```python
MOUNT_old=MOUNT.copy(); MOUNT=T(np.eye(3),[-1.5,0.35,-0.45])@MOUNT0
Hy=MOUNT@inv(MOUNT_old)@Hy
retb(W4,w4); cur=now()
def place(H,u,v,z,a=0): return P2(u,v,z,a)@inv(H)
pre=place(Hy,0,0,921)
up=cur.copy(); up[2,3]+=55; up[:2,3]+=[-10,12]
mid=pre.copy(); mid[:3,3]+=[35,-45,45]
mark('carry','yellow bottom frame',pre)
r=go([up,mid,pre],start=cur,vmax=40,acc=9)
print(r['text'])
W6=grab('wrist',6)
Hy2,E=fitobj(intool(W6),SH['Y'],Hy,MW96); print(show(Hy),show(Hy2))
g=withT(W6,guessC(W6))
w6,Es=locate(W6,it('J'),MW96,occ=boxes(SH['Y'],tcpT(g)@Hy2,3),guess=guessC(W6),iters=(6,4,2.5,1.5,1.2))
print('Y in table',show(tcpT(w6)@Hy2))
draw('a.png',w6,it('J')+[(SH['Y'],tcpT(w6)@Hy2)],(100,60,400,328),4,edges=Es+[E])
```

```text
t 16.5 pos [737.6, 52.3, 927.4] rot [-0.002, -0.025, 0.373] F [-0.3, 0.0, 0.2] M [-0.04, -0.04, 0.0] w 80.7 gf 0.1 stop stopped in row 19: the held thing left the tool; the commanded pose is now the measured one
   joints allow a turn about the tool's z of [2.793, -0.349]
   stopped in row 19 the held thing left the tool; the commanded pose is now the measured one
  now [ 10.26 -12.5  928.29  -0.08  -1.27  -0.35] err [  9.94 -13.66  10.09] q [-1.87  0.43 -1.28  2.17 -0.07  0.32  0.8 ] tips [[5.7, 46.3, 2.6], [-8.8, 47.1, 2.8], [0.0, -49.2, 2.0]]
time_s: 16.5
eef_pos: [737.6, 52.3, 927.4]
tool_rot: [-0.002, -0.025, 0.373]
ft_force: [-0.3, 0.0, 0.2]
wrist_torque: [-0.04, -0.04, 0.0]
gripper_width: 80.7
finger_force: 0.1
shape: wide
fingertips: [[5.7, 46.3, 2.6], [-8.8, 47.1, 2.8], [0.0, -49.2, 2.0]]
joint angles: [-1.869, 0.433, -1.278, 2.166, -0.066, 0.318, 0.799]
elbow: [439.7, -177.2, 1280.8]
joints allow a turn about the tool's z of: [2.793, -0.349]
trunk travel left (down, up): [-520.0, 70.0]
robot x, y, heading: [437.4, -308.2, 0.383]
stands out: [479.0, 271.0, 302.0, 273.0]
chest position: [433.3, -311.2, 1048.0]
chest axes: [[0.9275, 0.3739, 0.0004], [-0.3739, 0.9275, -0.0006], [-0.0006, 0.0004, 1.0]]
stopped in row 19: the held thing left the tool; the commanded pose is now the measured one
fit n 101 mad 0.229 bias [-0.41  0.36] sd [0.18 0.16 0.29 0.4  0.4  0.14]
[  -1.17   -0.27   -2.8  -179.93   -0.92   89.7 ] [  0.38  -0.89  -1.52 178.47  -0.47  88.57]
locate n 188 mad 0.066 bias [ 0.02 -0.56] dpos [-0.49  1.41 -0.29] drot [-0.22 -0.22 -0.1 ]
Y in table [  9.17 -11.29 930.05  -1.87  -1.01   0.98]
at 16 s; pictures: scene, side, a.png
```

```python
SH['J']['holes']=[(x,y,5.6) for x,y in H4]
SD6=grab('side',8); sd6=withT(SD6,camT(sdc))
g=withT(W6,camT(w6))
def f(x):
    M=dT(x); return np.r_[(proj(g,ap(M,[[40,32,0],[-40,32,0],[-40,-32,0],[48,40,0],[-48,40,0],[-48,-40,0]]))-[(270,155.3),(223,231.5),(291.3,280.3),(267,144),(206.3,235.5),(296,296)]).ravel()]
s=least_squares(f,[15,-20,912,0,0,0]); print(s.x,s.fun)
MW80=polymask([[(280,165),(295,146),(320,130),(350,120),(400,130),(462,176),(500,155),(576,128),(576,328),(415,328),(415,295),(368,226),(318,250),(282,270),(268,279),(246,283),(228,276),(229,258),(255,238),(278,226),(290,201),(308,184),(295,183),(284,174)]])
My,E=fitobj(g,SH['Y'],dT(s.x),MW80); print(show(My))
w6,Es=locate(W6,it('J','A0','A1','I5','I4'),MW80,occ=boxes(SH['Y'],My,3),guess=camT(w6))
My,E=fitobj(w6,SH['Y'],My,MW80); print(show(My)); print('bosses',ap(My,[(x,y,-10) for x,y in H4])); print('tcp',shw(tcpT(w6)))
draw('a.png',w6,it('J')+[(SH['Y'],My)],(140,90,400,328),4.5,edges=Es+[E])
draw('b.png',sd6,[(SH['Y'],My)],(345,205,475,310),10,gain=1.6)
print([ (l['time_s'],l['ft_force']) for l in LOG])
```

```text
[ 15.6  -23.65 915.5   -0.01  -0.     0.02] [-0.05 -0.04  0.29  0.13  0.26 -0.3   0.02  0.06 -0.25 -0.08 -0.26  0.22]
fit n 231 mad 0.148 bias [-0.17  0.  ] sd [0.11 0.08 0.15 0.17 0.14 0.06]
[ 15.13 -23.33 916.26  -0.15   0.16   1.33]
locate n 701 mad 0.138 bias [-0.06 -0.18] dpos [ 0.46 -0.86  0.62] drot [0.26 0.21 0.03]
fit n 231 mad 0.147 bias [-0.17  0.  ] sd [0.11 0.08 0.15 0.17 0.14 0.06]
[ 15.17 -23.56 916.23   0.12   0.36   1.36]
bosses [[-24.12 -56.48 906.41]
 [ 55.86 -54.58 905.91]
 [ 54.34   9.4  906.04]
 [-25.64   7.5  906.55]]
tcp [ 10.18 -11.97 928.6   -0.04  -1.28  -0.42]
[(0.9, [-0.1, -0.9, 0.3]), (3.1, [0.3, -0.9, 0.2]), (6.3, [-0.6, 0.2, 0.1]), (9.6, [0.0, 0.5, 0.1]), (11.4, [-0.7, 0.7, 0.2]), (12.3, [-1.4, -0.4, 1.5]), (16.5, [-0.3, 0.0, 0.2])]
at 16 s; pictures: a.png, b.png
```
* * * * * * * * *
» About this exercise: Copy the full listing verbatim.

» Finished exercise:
```python
MOUNT_old=MOUNT.copy(); MOUNT=T(np.eye(3),[-1.5,0.35,-0.45])@MOUNT0
Hy=MOUNT@inv(MOUNT_old)@Hy
retb(W4,w4); cur=now()
def place(H,u,v,z,a=0): return P2(u,v,z,a)@inv(H)
pre=place(Hy,0,0,921)
up=cur.copy(); up[2,3]+=55; up[:2,3]+=[-10,12]
mid=pre.copy(); mid[:3,3]+=[35,-45,45]
mark('carry','yellow bottom frame',pre)
r=go([up,mid,pre],start=cur,vmax=40,acc=9)
print(r['text'])
W6=grab('wrist',6)
Hy2,E=fitobj(intool(W6),SH['Y'],Hy,MW96); print(show(Hy),show(Hy2))
g=withT(W6,guessC(W6))
w6,Es=locate(W6,it('J'),MW96,occ=boxes(SH['Y'],tcpT(g)@Hy2,3),guess=guessC(W6),iters=(6,4,2.5,1.5,1.2))
print('Y in table',show(tcpT(w6)@Hy2))
draw('a.png',w6,it('J')+[(SH['Y'],tcpT(w6)@Hy2)],(100,60,400,328),4,edges=Es+[E])
```

```text
t 16.5 pos [737.6, 52.3, 927.4] rot [-0.002, -0.025, 0.373] F [-0.3, 0.0, 0.2] M [-0.04, -0.04, 0.0] w 80.7 gf 0.1 stop stopped in row 19: the held thing left the tool; the commanded pose is now the measured one
   joints allow a turn about the tool's z of [2.793, -0.349]
   stopped in row 19 the held thing left the tool; the commanded pose is now the measured one
  now [ 10.26 -12.5  928.29  -0.08  -1.27  -0.35] err [  9.94 -13.66  10.09] q [-1.87  0.43 -1.28  2.17 -0.07  0.32  0.8 ] tips [[5.7, 46.3, 2.6], [-8.8, 47.1, 2.8], [0.0, -49.2, 2.0]]
time_s: 16.5
eef_pos: [737.6, 52.3, 927.4]
tool_rot: [-0.002, -0.025, 0.373]
ft_force: [-0.3, 0.0, 0.2]
wrist_torque: [-0.04, -0.04, 0.0]
gripper_width: 80.7
finger_force: 0.1
shape: wide
fingertips: [[5.7, 46.3, 2.6], [-8.8, 47.1, 2.8], [0.0, -49.2, 2.0]]
joint angles: [-1.869, 0.433, -1.278, 2.166, -0.066, 0.318, 0.799]
elbow: [439.7, -177.2, 1280.8]
joints allow a turn about the tool's z of: [2.793, -0.349]
trunk travel left (down, up): [-520.0, 70.0]
robot x, y, heading: [437.4, -308.2, 0.383]
stands out: [479.0, 271.0, 302.0, 273.0]
chest position: [433.3, -311.2, 1048.0]
chest axes: [[0.9275, 0.3739, 0.0004], [-0.3739, 0.9275, -0.0006], [-0.0006, 0.0004, 1.0]]
stopped in row 19: the held thing left the tool; the commanded pose is now the measured one
fit n 101 mad 0.229 bias [-0.41  0.36] sd [0.18 0.16 0.29 0.4  0.4  0.14]
[  -1.17   -0.27   -2.8  -179.93   -0.92   89.7 ] [  0.38  -0.89  -1.52 178.47  -0.47  88.57]
locate n 188 mad 0.066 bias [ 0.02 -0.56] dpos [-0.49  1.41 -0.29] drot [-0.22 -0.22 -0.1 ]
Y in table [  9.17 -11.29 930.05  -1.87  -1.01   0.98]
at 16 s; pictures: scene, side, a.png
```

```python
SH['J']['holes']=[(x,y,5.6) for x,y in H4]
SD6=grab('side',8); sd6=withT(SD6,camT(sdc))
g=withT(W6,camT(w6))
def f(x):
    M=dT(x); return np.r_[(proj(g,ap(M,[[40,32,0],[-40,32,0],[-40,-32,0],[48,40,0],[-48,40,0],[-48,-40,0]]))-[(270,155.3),(223,231.5),(291.3,280.3),(267,144),(206.3,235.5),(296,296)]).ravel()]
s=least_squares(f,[15,-20,912,0,0,0]); print(s.x,s.fun)
MW80=polymask([[(280,165),(295,146),(320,130),(350,120),(400,130),(462,176),(500,155),(576,128),(576,328),(415,328),(415,295),(368,226),(318,250),(282,270),(268,279),(246,283),(228,276),(229,258),(255,238),(278,226),(290,201),(308,184),(295,183),(284,174)]])
My,E=fitobj(g,SH['Y'],dT(s.x),MW80); print(show(My))
w6,Es=locate(W6,it('J','A0','A1','I5','I4'),MW80,occ=boxes(SH['Y'],My,3),guess=camT(w6))
My,E=fitobj(w6,SH['Y'],My,MW80); print(show(My)); print('bosses',ap(My,[(x,y,-10) for x,y in H4])); print('tcp',shw(tcpT(w6)))
draw('a.png',w6,it('J')+[(SH['Y'],My)],(140,90,400,328),4.5,edges=Es+[E])
draw('b.png',sd6,[(SH['Y'],My)],(345,205,475,310),10,gain=1.6)
print([ (l['time_s'],l['ft_force']) for l in LOG])
```

```text
[ 15.6  -23.65 915.5   -0.01  -0.     0.02] [-0.05 -0.04  0.29  0.13  0.26 -0.3   0.02  0.06 -0.25 -0.08 -0.26  0.22]
fit n 231 mad 0.148 bias [-0.17  0.  ] sd [0.11 0.08 0.15 0.17 0.14 0.06]
[ 15.13 -23.33 916.26  -0.15   0.16   1.33]
locate n 701 mad 0.138 bias [-0.06 -0.18] dpos [ 0.46 -0.86  0.62] drot [0.26 0.21 0.03]
fit n 231 mad 0.147 bias [-0.17  0.  ] sd [0.11 0.08 0.15 0.17 0.14 0.06]
[ 15.17 -23.56 916.23   0.12   0.36   1.36]
bosses [[-24.12 -56.48 906.41]
 [ 55.86 -54.58 905.91]
 [ 54.34   9.4  906.04]
 [-25.64   7.5  906.55]]
tcp [ 10.18 -11.97 928.6   -0.04  -1.28  -0.42]
[(0.9, [-0.1, -0.9, 0.3]), (3.1, [0.3, -0.9, 0.2]), (6.3, [-0.6, 0.2, 0.1]), (9.6, [0.0, 0.5, 0.1]), (11.4, [-0.7, 0.7, 0.2]), (12.3, [-1.4, -0.4, 1.5]), (16.5, [-0.3, 0.0, 0.2])]
at 16 s; pictures: a.png, b.png
```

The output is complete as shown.